Ma mère lui demanda si elle savait coudre. Elle répondit : « — Oui, madame. — Faire la cuisine ? — Oui, madame. — Repasser ? — Oui, madame. — Faire une pièce à fond ? — Oui, madame. — Raccommoder le linge ? — Oui, madame. »

Ma bonne mère lui aurait demandé si elle savait fondre des canons, construire des cathédrales, composer des poèmes, gouverner des peuples, elle aurait encore répondu « Oui, madame », car, visiblement, elle disait ce « oui » sans nul égard au sens des interrogations qu’on lui posait, par civilité pure, par bonne éducation et bel usage du monde, ayant appris de ses parents qu’il est malhonnête de dire « non » aux personnes considérables.


Or d’aller lui dire non,
Sans quelque valable excuse,
Ce n’est pas comme on en use
Avec des divinités.


Ainsi s’exprime La Fontaine qui n’aurait pas su dire non à mademoiselle de Sillery.

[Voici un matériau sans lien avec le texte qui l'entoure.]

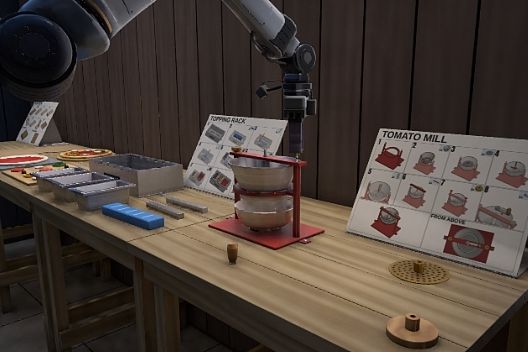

Mais ma mère ne s’enquit pas davantage du savoir de la jeune villageoise. Elle lui dit avec douceur et fermeté qu’elle exigeait une bonne tenue, une conduite irréprochable, promit de lui écrire aussitôt qu’on aurait pris une décision à son égard, et la congédia avec un imperceptible sourire.

En se retirant, la jeune Radégonde prit, je ne sais comment, la poche de son tablier dans le bouton de la porte. Cet incident ne fut remarqué que de moi ; j’en observai toutes les circonstances, et j’admirai le regard de surprise et de reproche que Radégonde adressa au bouton ravisseur, comme si c’eût été un esprit qui voulût la retenir, ainsi qu’on voit dans les contes de fées.

— Comment la trouves-tu, François ? demanda ma mère.

— Elle est bien jeune, répondit le docteur, et puis…

Peut-être eut-il alors une vague et fugitive intuition du génie de Radégonde. Mais elle se dissipa avant d’être exprimée. Il n’acheva pas. Pour moi, petit comme j’étais et de plain-pied avec les petites choses, déjà j’en avais assez vu pour me faire l’idée que cette jeune paysanne changerait notre tranquille demeure en une maison hantée.

— Cette petite a l’air honnête, dit ma mère, peut-être parviendrai-je à la former. Si tu veux, mon ami, nous l’appellerons Justine.